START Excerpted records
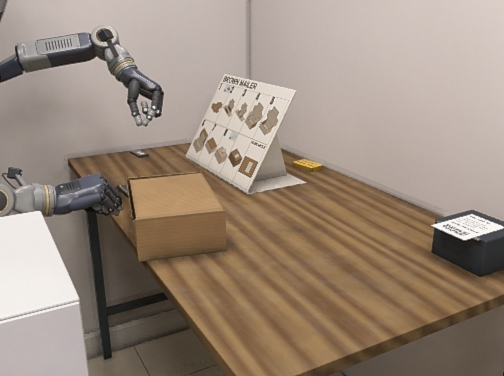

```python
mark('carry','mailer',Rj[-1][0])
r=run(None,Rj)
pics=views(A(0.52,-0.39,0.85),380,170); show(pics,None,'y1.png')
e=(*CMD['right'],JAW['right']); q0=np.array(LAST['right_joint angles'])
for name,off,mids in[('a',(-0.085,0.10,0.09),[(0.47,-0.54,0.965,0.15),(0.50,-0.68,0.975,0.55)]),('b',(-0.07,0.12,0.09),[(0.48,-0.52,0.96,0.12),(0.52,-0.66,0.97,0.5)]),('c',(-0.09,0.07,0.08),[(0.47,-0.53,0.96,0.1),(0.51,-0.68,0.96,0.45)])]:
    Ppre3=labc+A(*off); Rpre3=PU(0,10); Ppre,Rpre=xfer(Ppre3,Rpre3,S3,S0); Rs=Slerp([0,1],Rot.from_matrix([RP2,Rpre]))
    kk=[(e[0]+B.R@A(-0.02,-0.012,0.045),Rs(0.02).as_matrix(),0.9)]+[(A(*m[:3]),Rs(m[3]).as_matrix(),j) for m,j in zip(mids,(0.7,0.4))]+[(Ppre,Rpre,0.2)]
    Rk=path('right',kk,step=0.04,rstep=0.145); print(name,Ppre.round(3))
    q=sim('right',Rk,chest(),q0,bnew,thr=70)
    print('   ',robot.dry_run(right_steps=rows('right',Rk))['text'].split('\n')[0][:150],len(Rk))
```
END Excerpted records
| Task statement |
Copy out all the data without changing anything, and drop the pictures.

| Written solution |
```python
mark('carry','mailer',Rj[-1][0])
r=run(None,Rj)
pics=views(A(0.52,-0.39,0.85),380,170); show(pics,None,'y1.png')
e=(*CMD['right'],JAW['right']); q0=np.array(LAST['right_joint angles'])
for name,off,mids in[('a',(-0.085,0.10,0.09),[(0.47,-0.54,0.965,0.15),(0.50,-0.68,0.975,0.55)]),('b',(-0.07,0.12,0.09),[(0.48,-0.52,0.96,0.12),(0.52,-0.66,0.97,0.5)]),('c',(-0.09,0.07,0.08),[(0.47,-0.53,0.96,0.1),(0.51,-0.68,0.96,0.45)])]:
    Ppre3=labc+A(*off); Rpre3=PU(0,10); Ppre,Rpre=xfer(Ppre3,Rpre3,S3,S0); Rs=Slerp([0,1],Rot.from_matrix([RP2,Rpre]))
    kk=[(e[0]+B.R@A(-0.02,-0.012,0.045),Rs(0.02).as_matrix(),0.9)]+[(A(*m[:3]),Rs(m[3]).as_matrix(),j) for m,j in zip(mids,(0.7,0.4))]+[(Ppre,Rpre,0.2)]
    Rk=path('right',kk,step=0.04,rstep=0.145); print(name,Ppre.round(3))
    q=sim('right',Rk,chest(),q0,bnew,thr=70)
    print('   ',robot.dry_run(right_steps=rows('right',Rk))['text'].split('\n')[0][:150],len(Rk))
```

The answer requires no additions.